Among the aviation start-ups trying to get electric passenger planes off the ground, is Heart Aerospace.

It recently shifted its entire operations from Sweden to the US, which its management said would help it focus “resources” and be closer to clients, including the airlines Mesa and United.

The firm has developed a 30-seater, prototype plane, the X1, which the BBC saw before it was shipped to the United States.

If all goes to plan during upcoming test-flights, it will become the largest battery-powered plane to fly. “It has about two tons of batteries in it,” explained chief technology officer Benjamin Stabler.

For its real-world operations, though, Heart is adopting a fundamentally different design: a hybrid plane, powered by batteries, but carrying fuel as backup.

“You don’t need as [many] batteries,” argues Mr Stabler, which makes it lighter and cheaper, and also allows for more paying passengers.

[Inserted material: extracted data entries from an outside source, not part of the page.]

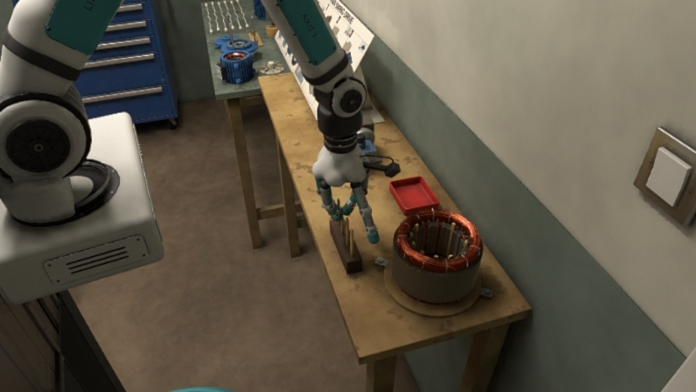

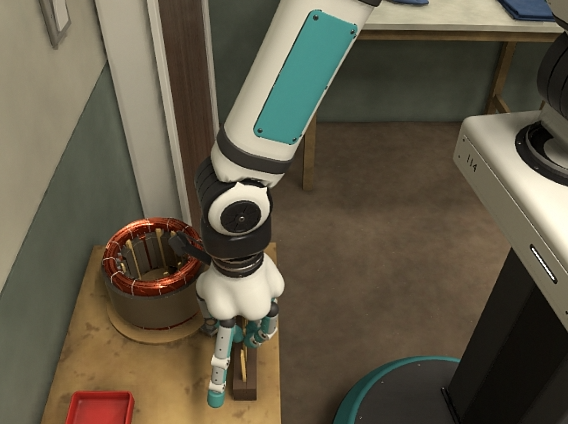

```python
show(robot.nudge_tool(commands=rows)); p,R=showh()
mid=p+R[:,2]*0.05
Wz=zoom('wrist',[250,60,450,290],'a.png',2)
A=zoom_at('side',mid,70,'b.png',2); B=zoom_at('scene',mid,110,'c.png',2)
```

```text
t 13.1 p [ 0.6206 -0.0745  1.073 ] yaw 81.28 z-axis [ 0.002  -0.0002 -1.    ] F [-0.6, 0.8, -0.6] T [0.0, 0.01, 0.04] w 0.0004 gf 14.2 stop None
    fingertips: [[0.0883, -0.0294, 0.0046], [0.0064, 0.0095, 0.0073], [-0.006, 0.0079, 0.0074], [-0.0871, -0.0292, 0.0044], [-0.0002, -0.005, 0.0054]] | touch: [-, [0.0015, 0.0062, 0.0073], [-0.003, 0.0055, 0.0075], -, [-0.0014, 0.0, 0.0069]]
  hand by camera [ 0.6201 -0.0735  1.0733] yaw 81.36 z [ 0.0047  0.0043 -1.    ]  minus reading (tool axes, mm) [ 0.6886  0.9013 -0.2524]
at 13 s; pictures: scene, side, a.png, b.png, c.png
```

“For a normal route, it would fly all-electric from takeoff to landing,” he explained.

“If you want to go a longer distance, or if there’s a diversion, you can switch over to the turbines.”

The aircraft could travel 200km in electric-only flight. With the hybrid technology, which is scheduled for test-flights in 2026, it could fly 400km with 30 passengers, or up to 800km with 25, the firm claims.

“Public transport flying, quite rightly, requires a significant amount of energy reserve,” says Prof Grattan.

“So hybridisation and the use of conventional fuels to carry safety reserves makes good sense,” adds the professor, who has previously advocated this approach.

Heart isn’t alone in this field.

US-based aerospace startup Electra expects its nine-seater hybrid plane to take flight by 2029, running on a combination of jet fuel and electric power.

Beta Technologies is also pursuing hybrid aircraft for defence and civilian purposes. Its first model was built in 2023, and later this year it plans to produce a plane that is not only hybrid but autonomous.

“Are we excited about hybrid? 100%,” says Mr Hall.

“It’s a way to get longer ranges, today, and you still get a lot of the environmental benefit.”

A fully electric foundation is necessary first argues Mr Hall, “you then layer on hybrid technology”.

Hybrid systems have lower emissions than conventional aircraft and the electric motors would enable quieter take off and landing in urban areas.

It’s still not clear what the future of aviation will look like.

Greener fuels such as sustainable aviation fuel (SAF) have attracted investment, along with hydrogen-based systems.

All will have to prove their commercial viability and safety, and much work needs to be done.

“This is a really challenging thing to do, electrifying aviation and removing the carbon,” said Mr Stabler.